Saturday, May 30, 2009

diff -q -r

I love to program in Groovy/Grails platform.
I have developed a framework for executing applications over Grid infrastructures such as PRAGMA. This project is in early stages therefore new features and modifications are actively added.
However, sometimes there are changes to cause that some components interfere negatively with other components and to track errors are challenge task, specially in this kind of projects who exhibit loosely coupled architectures. In fact, this is a service-oriented framework if you wish. As consequence, in rare situations a set of events fall in place and produce unexpected errors. That situation happened to me.
Thanks God, I decided to use git for managing versions in my software and I could identify the last date when the software worked well. However, I was pretty sure that many modifications were not the cause of the fault. Then, I started to check differences between the last stable version and the last version. So, I employed the 'diff' tool.
If you use 'diff -q -r <firs-dir> <second-dir>', it searches for differences between these two directories and print out the files to actually present differences.

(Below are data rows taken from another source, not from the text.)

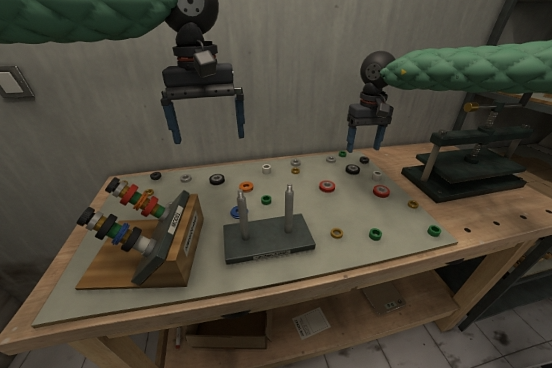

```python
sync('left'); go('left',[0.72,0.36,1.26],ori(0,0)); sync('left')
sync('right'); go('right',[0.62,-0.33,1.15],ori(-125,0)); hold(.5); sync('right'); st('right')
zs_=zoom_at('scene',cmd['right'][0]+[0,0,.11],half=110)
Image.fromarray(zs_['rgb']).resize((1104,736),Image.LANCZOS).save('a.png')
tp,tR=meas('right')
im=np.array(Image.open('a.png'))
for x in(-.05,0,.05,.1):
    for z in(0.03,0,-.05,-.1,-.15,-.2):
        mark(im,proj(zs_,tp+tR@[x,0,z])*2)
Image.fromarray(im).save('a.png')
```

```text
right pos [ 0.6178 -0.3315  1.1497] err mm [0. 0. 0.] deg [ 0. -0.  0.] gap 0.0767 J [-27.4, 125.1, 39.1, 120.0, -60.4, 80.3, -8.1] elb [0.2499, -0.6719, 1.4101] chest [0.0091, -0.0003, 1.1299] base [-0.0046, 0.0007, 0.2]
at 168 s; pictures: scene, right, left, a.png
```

OK, you got the files to present differences, now what? OK, use 'vimdiff'. If you invokve 'vimdiff file-one file-two' it would present a screen divided in half, left side shows 'file-one' and right side 'file-two'. In addition, the program highlights the text segments different between the files. Then, you could decide what changes make and what ignore.

In conclusion, git is a great tool for managing files versioning, diff is an elder tool used for building the 'patches' of early versions of Linux kernel but it stills do a great job. Finally, vimdiff is a great complement to diff. :-D.